I don't sterilize or pasteurize my fruit, personally. What I do is hand-wash and inspect every piece and make sure there aren't any bits that are rotting or show other signs of potential infection. Then I put it in the mesh bag, close the bag securely, and put the bag in a sanitized (closed) tupperware container and freeze it. That breaks open the inner cell walls, allowing you to extract more color and flavor from the fruit. For stuff like blueberries or blackberries, what I do then is bang it around a little bit to break open the outer walls...not a lot, just enough to crack the skin a bit. Then when I rack to secondary, I just stick that mesh bag in the bottom of the bucket and rack on top.

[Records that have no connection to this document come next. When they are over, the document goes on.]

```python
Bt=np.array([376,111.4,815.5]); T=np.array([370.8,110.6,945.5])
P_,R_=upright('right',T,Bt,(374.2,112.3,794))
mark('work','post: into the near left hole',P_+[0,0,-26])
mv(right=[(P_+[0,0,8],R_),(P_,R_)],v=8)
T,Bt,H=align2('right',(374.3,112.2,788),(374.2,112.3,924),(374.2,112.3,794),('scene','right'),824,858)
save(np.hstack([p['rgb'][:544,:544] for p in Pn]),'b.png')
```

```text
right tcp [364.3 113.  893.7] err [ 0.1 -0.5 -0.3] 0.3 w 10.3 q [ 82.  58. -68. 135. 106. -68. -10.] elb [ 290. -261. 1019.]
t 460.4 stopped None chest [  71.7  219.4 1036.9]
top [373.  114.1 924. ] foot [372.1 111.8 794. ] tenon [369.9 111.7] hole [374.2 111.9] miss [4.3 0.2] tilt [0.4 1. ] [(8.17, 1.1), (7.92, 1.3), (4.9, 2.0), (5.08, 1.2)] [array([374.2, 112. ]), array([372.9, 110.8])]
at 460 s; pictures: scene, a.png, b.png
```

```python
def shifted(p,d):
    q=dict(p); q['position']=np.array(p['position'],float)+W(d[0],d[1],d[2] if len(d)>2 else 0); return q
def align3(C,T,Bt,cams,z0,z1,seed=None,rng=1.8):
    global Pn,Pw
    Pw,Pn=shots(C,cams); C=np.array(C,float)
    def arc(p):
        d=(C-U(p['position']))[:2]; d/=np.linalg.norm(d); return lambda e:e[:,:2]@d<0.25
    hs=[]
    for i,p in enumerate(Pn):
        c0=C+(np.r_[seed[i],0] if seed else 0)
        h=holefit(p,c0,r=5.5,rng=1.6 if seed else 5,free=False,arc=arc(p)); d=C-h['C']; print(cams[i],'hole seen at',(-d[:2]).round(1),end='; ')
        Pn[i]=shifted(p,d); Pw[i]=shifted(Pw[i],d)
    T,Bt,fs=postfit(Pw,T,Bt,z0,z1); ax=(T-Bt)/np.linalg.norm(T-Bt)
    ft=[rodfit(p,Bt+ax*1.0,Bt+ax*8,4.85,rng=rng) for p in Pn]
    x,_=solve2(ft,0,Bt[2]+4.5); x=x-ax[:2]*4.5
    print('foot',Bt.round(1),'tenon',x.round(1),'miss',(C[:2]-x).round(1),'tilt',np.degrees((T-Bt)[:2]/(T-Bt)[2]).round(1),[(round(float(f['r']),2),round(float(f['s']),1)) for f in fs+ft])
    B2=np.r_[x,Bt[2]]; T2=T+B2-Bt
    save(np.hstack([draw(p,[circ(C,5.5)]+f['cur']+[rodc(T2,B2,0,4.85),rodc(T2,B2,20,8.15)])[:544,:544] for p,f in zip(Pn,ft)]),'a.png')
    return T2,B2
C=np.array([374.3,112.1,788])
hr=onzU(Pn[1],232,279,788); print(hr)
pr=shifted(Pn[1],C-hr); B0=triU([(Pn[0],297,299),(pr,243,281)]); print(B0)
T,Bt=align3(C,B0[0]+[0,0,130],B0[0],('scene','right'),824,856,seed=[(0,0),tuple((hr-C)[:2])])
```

Some years ago I did some experiments with doing purees and pasteurizing and whatnot, and I found I preferred the flavor from using the above method. The pasteurized ones had a sort of "cooked" flavor going on. Not necessarily bad, but certainly there are some reactions that take place in fruit which changes the flavor substantially when you pasteurize it. I guess it's like the difference between eating a blueberry pie vs eating a fresh blueberry. They both taste good, and in many ways they are similar, but you can easily tell the difference between the two.
Also if you check around here and elsewhere on the internet, you will see people claiming that freezing the fruit sanitizes it by killing the bacteria, etc. This is completely untrue. All freezing does (apart from rupturing the cell walls in the fruit) is slow down growth while it's in the freezer. You want to have clean, fresh, undamaged fruit to start with.